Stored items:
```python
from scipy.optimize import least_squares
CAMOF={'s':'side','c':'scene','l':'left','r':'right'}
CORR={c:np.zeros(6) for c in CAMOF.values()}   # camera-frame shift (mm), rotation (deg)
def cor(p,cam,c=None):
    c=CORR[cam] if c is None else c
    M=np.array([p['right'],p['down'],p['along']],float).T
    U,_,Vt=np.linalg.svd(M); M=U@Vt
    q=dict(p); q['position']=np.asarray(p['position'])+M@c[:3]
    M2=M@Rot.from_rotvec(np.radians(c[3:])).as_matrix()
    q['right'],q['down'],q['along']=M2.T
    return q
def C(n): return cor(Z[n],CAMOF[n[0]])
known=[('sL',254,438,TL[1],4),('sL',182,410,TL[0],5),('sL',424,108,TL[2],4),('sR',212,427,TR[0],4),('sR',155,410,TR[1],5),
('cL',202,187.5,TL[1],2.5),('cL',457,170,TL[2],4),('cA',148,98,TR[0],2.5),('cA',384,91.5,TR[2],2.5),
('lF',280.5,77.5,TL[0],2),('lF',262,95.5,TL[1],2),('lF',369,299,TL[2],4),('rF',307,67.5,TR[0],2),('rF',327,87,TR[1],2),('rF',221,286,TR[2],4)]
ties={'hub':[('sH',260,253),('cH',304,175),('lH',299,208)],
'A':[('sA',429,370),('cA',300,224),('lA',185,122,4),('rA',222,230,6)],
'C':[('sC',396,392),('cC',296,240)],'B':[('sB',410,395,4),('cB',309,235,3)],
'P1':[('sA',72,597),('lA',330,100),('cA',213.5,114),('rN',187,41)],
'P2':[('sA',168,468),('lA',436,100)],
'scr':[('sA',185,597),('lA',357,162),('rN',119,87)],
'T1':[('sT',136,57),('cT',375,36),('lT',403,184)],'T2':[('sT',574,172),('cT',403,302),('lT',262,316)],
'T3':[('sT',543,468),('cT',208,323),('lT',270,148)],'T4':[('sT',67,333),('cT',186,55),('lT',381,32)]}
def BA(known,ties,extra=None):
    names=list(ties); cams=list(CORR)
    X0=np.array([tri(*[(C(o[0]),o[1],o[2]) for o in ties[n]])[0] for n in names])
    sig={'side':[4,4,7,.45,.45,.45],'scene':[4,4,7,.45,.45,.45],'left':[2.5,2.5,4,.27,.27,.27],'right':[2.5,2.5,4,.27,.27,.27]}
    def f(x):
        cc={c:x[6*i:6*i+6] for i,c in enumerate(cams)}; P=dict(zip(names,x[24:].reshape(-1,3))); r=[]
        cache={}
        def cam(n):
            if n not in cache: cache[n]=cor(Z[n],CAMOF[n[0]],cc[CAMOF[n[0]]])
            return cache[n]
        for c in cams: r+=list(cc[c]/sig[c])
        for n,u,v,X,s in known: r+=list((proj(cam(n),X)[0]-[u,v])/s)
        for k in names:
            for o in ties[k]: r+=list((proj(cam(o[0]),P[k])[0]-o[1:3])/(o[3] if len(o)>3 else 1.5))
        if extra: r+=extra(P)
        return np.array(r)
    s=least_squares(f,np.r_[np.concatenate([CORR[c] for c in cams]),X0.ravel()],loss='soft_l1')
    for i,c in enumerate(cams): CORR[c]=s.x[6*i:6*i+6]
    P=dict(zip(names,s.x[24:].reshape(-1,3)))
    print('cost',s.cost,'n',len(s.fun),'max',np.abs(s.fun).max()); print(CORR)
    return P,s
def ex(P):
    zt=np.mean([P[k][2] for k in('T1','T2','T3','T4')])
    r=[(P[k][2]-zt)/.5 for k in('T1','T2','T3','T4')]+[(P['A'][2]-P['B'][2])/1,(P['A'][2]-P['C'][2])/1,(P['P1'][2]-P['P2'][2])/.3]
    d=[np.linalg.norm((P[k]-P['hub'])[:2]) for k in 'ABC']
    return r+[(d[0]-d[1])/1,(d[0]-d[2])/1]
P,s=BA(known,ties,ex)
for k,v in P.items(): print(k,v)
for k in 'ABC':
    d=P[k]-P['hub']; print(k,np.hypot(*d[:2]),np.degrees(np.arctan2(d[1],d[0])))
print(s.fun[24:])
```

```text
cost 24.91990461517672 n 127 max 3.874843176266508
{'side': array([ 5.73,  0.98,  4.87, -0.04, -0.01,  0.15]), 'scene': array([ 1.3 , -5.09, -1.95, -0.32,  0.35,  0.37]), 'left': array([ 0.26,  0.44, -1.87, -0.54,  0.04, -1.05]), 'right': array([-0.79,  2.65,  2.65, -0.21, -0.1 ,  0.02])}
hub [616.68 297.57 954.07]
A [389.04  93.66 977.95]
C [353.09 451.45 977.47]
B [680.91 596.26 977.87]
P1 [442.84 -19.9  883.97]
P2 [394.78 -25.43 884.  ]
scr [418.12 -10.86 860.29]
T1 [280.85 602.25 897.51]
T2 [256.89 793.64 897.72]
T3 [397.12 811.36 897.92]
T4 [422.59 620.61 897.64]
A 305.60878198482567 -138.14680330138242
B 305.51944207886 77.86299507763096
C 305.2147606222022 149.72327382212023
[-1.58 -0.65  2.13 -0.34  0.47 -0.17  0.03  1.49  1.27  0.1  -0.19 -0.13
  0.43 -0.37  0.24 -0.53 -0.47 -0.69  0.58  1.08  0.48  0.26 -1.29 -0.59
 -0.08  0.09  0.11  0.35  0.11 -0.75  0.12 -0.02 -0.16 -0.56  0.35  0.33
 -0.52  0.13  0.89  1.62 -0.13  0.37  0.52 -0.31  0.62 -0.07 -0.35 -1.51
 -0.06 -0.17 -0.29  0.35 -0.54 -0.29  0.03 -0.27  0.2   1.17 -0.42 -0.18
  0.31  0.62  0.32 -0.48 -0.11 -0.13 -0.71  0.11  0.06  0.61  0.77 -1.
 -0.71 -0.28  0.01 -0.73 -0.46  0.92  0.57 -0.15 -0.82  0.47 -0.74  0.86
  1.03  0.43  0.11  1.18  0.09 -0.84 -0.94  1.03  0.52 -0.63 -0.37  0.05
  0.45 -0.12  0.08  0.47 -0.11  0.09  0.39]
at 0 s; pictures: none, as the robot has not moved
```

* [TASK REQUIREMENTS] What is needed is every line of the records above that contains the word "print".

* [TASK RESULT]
    print('cost',s.cost,'n',len(s.fun),'max',np.abs(s.fun).max()); print(CORR)
for k,v in P.items(): print(k,v)
    d=P[k]-P['hub']; print(k,np.hypot(*d[:2]),np.degrees(np.arctan2(d[1],d[0])))
print(s.fun[24:])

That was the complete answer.